Así es: en cuanto abro la puerta, se me echa encima.

– ¿Dónde te habías metido? No me ha llegado ningún informe.

– Aún no hay informe. Estamos dando palos de ciego.

Lo pongo al día de mis pesquisas desde que me encargué del caso y le cuento mi aventura bancaria de la mañana. Me contempla con aire pensativo.

– Prefiero que te ocupes del caso del cadáver sin identificar -resuelve al final-. Que Vlasópulos se ocupe de Kustas.

Su decisión me deja atónito. Intento averiguar qué se propone, pero su rostro permanece inexpresivo.

– ¿Por qué? -Es lo único que se me ocurre preguntar.

– Lo investigará durante unas semanas, no conseguirá nada y pasará al archivo de casos sin resolver.
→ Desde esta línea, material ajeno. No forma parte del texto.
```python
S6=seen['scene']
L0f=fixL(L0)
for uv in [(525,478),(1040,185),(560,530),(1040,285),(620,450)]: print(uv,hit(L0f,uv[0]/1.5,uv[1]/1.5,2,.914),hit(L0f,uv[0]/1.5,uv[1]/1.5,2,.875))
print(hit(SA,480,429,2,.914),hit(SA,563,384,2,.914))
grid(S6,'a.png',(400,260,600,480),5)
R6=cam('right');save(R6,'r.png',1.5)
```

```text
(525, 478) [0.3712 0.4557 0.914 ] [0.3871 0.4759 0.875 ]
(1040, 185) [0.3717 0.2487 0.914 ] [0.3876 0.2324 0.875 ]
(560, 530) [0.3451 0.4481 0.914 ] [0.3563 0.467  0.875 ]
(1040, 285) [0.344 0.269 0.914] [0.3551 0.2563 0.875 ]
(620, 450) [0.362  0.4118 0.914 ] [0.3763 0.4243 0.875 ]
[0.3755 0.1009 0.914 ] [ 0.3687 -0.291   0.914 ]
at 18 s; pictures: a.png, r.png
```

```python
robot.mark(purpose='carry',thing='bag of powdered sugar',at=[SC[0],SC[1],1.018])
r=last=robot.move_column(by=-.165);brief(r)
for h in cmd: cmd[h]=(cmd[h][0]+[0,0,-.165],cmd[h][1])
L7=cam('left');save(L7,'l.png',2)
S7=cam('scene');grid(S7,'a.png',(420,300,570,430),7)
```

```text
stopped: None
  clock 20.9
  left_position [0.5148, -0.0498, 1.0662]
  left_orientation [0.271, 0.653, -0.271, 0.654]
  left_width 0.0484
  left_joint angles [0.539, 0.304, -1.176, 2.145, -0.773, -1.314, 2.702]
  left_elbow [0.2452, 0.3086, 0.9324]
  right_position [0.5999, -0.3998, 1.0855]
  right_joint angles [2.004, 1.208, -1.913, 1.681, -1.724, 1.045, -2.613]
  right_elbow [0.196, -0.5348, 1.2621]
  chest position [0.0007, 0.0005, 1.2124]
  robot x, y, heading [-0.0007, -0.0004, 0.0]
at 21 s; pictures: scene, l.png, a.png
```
De repente recuerdo las palabras de Sotirópulos: si investigo el caso de Kustas a fondo, acabaré metiéndome en líos. Conozco bien a Guikas. No deja piedra sin levantar en delitos mucho menos trascendentes. Si ahora se muestra dispuesto a archivar éste, es que ha recibido órdenes de arriba. Aunque creía haber descargado mi irritación contra Vlasópulos, de pronto siento que se me crispan los nervios.

– ¿Ha sido idea de Stellas?

– ¿Qué tiene que ver él en este asunto?